TinyKittens Society
- Formation: August 2013; 12 years ago
- Founder: Shelly Roche
- Type: Charity
- Legal status: Active
- Purpose: Protecting feral cats
- Location: Fort Langley, British Columbia, Canada;
- Members: Tinykittens VIP
- Website: tinykittens.com

= TinyKittens Society =

Canadian animal welfare charity

TinyKittens Society is a Canadian charity in Fort Langley, British Columbia, Canada, supporting feral cats. The organisation was established as a non-profit in 2015 by Shelly Roche.

The society's volunteers trap, neuter and return (TNR) cats from the large colonies of feral cats in the area. Where possible, kittens and older cats are made available for adoption.
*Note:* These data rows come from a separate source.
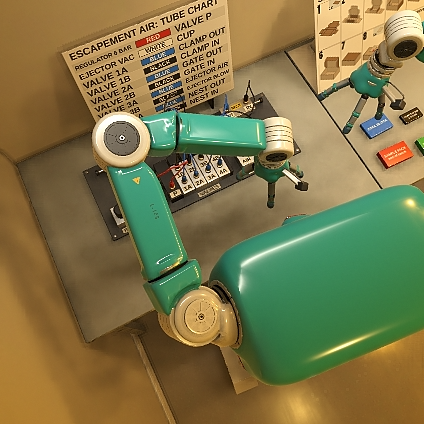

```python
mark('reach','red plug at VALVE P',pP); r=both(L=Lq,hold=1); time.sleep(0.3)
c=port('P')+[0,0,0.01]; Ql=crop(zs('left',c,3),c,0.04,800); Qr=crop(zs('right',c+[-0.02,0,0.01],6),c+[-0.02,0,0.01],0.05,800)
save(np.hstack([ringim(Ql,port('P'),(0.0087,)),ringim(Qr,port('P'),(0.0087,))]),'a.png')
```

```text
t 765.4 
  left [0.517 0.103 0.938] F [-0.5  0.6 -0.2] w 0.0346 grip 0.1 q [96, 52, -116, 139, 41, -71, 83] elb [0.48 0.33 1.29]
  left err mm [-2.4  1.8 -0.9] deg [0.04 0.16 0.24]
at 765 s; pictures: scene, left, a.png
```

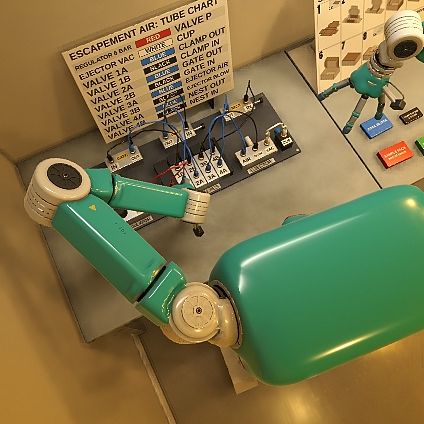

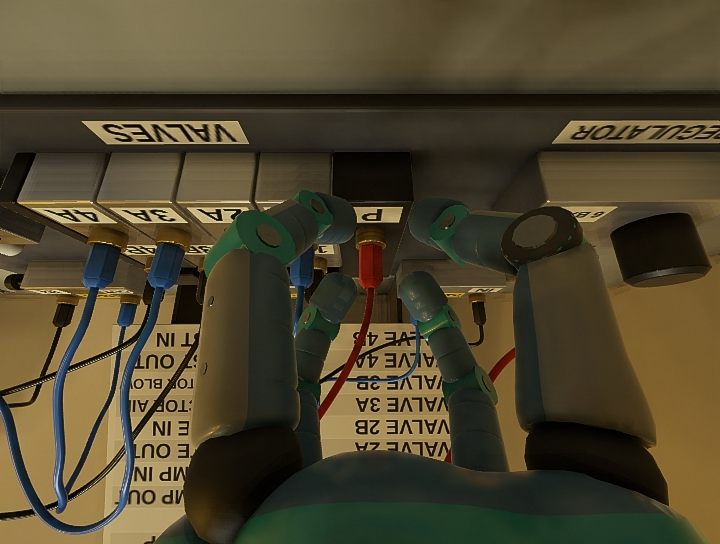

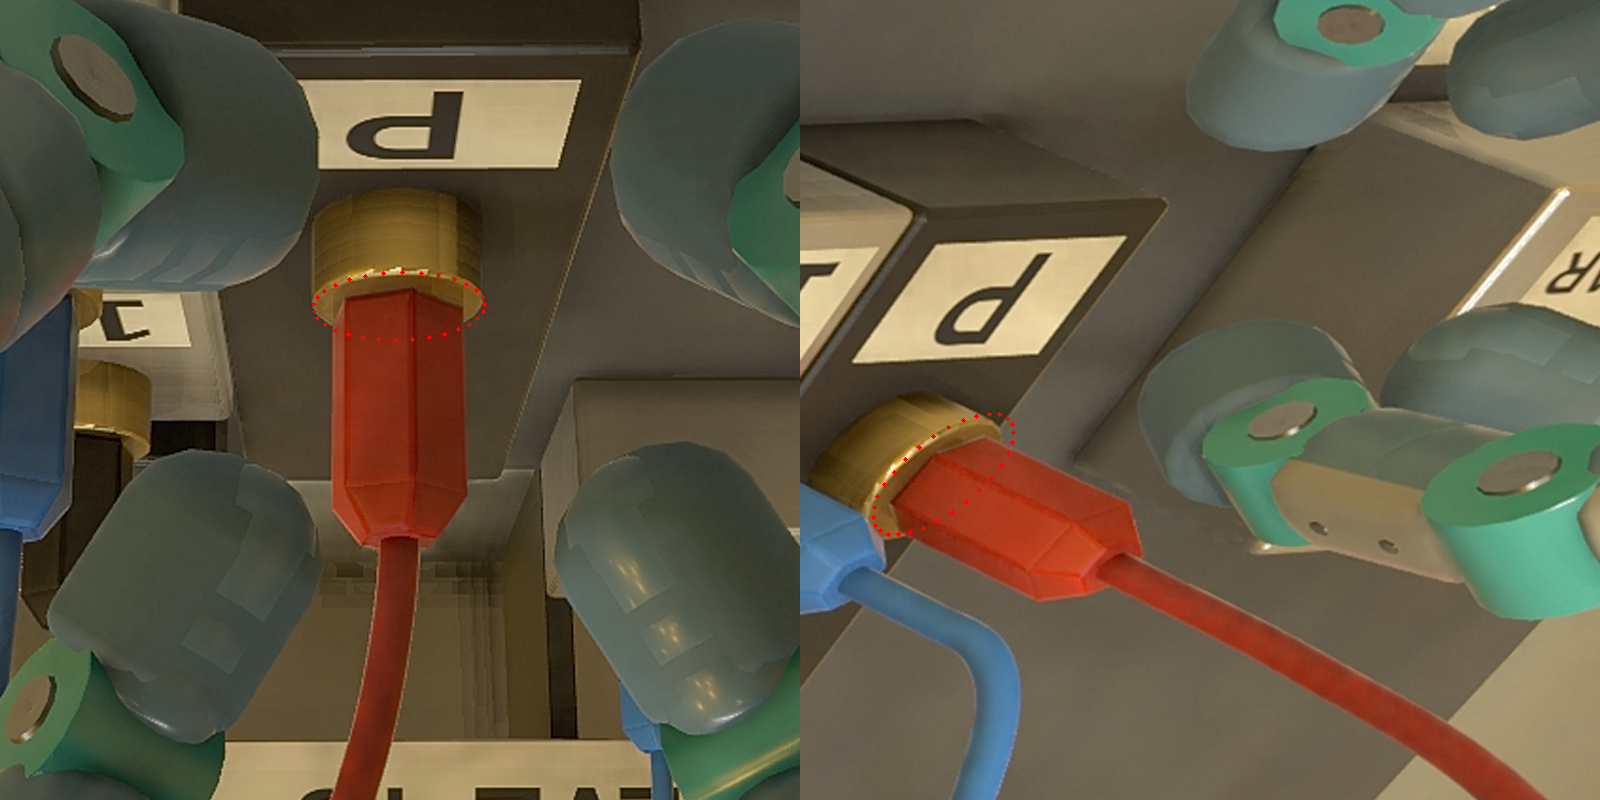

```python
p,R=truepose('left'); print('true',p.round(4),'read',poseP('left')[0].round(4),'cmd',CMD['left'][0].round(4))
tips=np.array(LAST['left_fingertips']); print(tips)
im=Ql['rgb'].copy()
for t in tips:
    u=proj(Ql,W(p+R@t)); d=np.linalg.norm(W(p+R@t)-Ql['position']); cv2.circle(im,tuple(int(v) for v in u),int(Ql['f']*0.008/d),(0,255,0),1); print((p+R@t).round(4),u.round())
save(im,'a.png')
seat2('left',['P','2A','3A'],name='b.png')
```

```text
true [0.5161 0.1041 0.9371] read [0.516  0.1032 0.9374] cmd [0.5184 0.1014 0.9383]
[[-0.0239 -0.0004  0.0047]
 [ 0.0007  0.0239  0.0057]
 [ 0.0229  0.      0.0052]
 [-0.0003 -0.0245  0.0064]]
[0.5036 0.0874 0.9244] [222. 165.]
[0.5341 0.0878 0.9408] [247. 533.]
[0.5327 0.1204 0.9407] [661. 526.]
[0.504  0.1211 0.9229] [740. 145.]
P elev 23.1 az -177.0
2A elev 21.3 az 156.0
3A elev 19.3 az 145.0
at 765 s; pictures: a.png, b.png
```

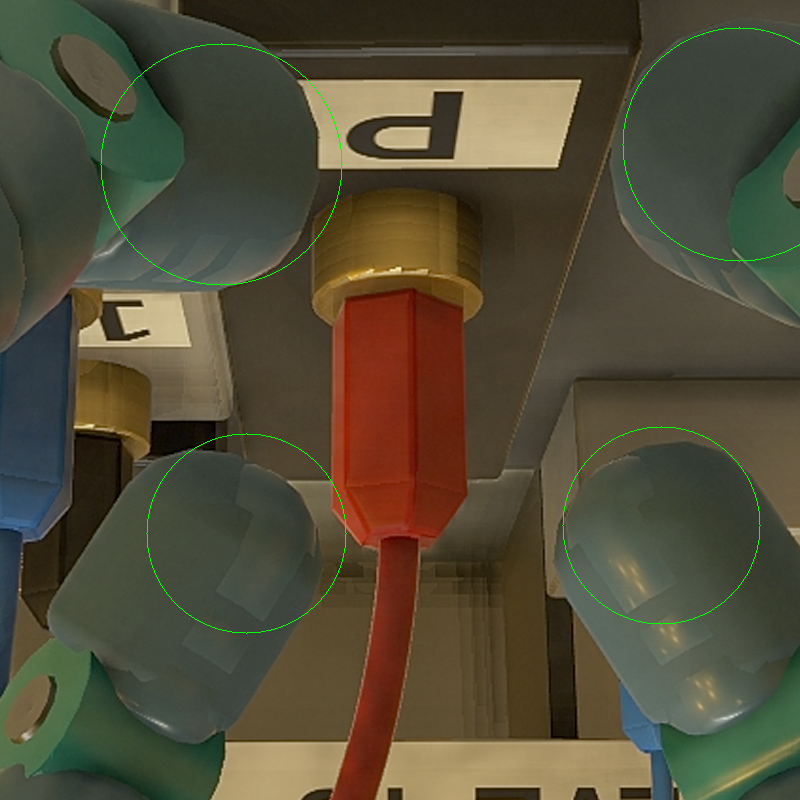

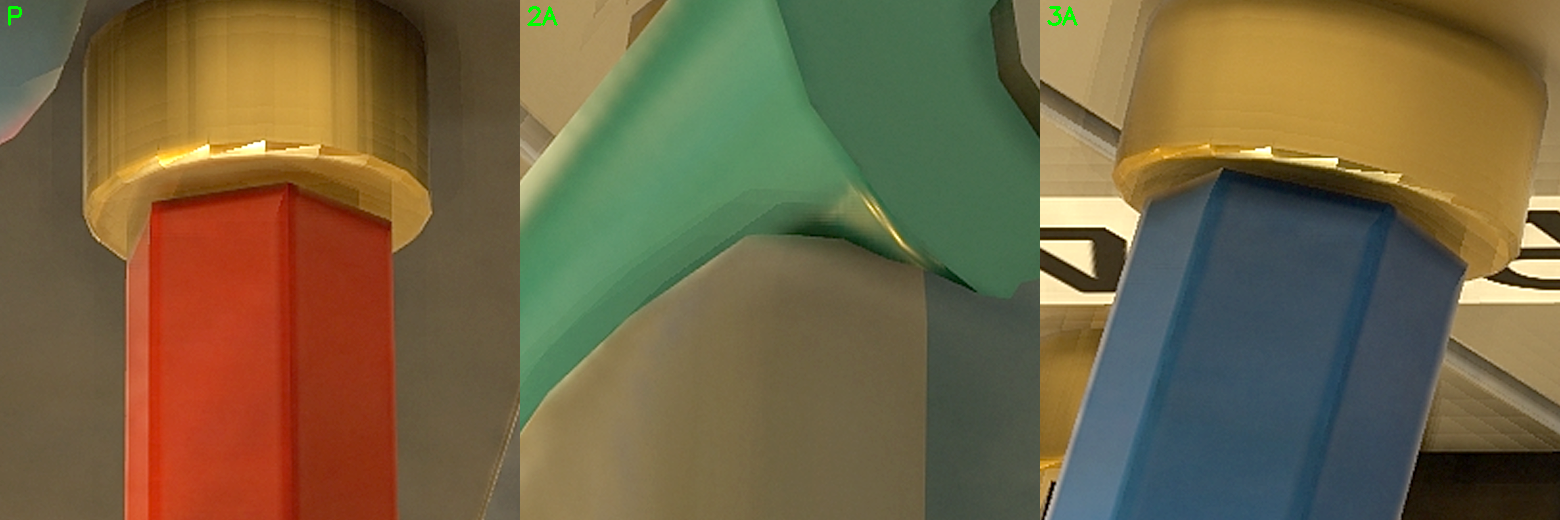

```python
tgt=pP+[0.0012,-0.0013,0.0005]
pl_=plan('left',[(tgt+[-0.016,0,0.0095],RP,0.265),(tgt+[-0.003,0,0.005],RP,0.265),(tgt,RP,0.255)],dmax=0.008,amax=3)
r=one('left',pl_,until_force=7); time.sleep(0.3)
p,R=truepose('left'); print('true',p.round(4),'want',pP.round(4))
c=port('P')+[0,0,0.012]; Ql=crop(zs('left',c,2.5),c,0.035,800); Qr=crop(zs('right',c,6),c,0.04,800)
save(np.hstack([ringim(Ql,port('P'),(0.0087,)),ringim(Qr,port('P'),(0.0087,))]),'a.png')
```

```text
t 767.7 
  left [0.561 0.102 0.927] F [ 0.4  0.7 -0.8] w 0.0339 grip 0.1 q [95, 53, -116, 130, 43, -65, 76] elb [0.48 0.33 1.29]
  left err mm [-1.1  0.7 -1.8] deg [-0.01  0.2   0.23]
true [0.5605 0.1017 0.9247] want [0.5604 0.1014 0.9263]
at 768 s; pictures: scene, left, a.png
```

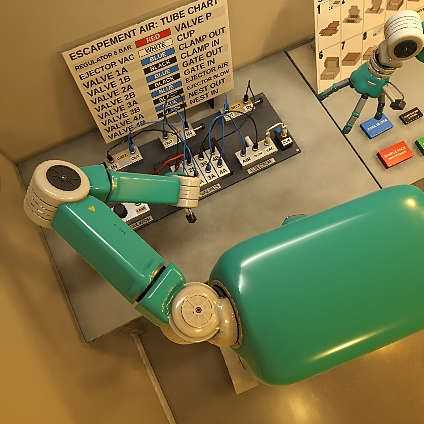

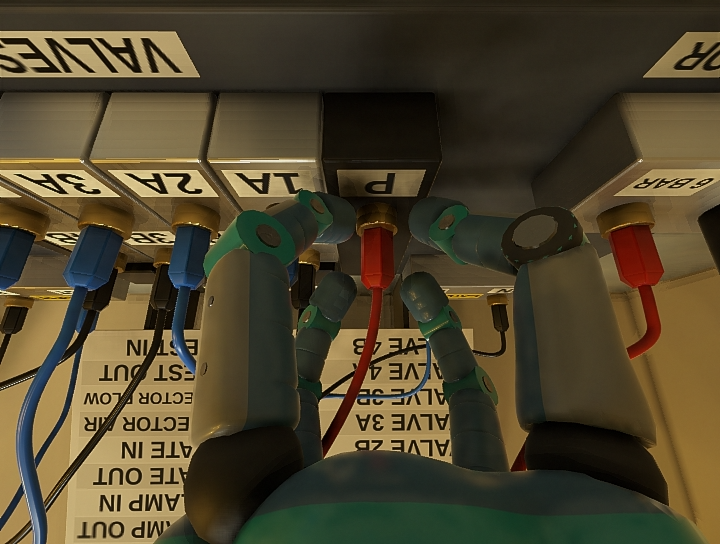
TinyKittens runs a livestream showing 24-hour footage of the kittens and cats being cared for by the society. There is an associated chat space. The group received news coverage for rescuing Cassidy, a disabled cat found as a feral kitten without his back legs, and Mason, an older feral cat with kidney disease who enjoyed the company of kittens.

In 2017 the charity supported kittens rescued from wildfires in Quesnel, and in 2021 rescued feral cats and lost pet cats during floods in the Fraser Valley.

In 2020, Roche said TinyKittens supports one to two hundred cats and kittens a year. In 2020, she said that the group spays and neuters about 200 cats a year. She noted that the charity does not have enough resources.

Social media is important to the charity. In 2019, the YouTube channel run by the organisation had 135,000 subscribers. In 2020, the number of views of the channel averaged three million a month. There were sixty volunteers working as moderators.